1 cafe, 2 exhibitions & a coincidence





We've been into London today sampling the Visual Art exhibitions in the Pentecost Festival. We started with the Social Issues & Our Response photographic display at the Cafe Eterno in Covent Garden where the above photos were taken.

This is a modest but varied exhibition including scenes from SOULINTHECITY, a Compassion project, Hertford stns (my contribution) and a Miss Pole Dancing competition. Active response is contrasted with the enduring challenge of sin and the efficacy of our responses questioned.

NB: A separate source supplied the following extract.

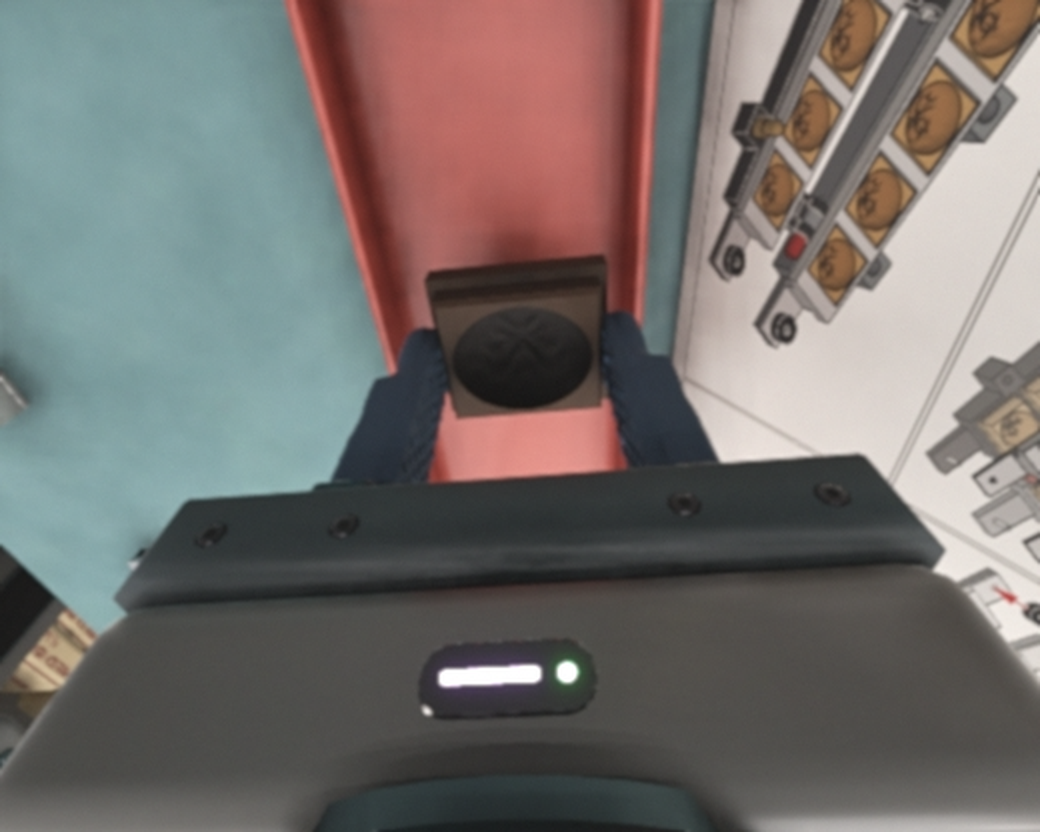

While enjoying a healthy and appetising lunch at the Cafe, we opened up a leaflet about a performance at the Cafe from the previous night only to find a photo and write up of our good friend Mandy Stone. Mandy had given her testimony at the Cafe following a performance of Does The Shoe Fit? What a coincidence that we had both had a link with the Cafe over the same weekend!

From there I went to Westminster Central Hall for the Gifts exhibition that was a part of Pentecost People. Here I found a much more varied exhibition than I had anticipated including installations, ceramics, photographics and both abstract and representational paintings. The exhibition had been curated by Alison Lilley Berrett using artists linked to the Ark T Centre in Cowley, Oxford. The Art T Centre is a creative arts project opened in 1997 at the initiative of a church and a group of artists committed to creating space for the arts. It believes that creativity through the arts can allow people to discover new things about themselves and others and so unlock the potential for change. The Centre has six resident artists who, as well as developing their own work, provide workshops enabling others to discover their creativity sometimes for the first time.

Sue-Jane Mott's ceramic installations instantly attracted the eye. 130 ceramic bottle forms were shaped to form a pathway symbolising our life journeys while 24 Golden Bowls drew on the image from Revelation of 24 elders offering golden bowls symbolising prayers to God. From their exterior Mott's bowls looked like fragile papier-mache constructions composed of written prayers but, with their shining metallic interiors, were solid constructions, that gleamed in the light of the room.

Clay Sinclair paints backwards in acrylics onto perspex and the results are vibrant, primal images laced with humour and questioning what we see. Alison Lilley Berrett also works in an abstract expressionist style creating meditative images reflective of core Christian themes of love, life, breath. Tim Steward's work, while popular and ubiquitous at Christian festivals, is only pleasantly decorative in its weaving of enlongated charismatic figures into abstract backdrops. Finally, Kate Cunningham had created a photographic series of still lifes that used contrasts of light and dark to explore communion and crucifixion.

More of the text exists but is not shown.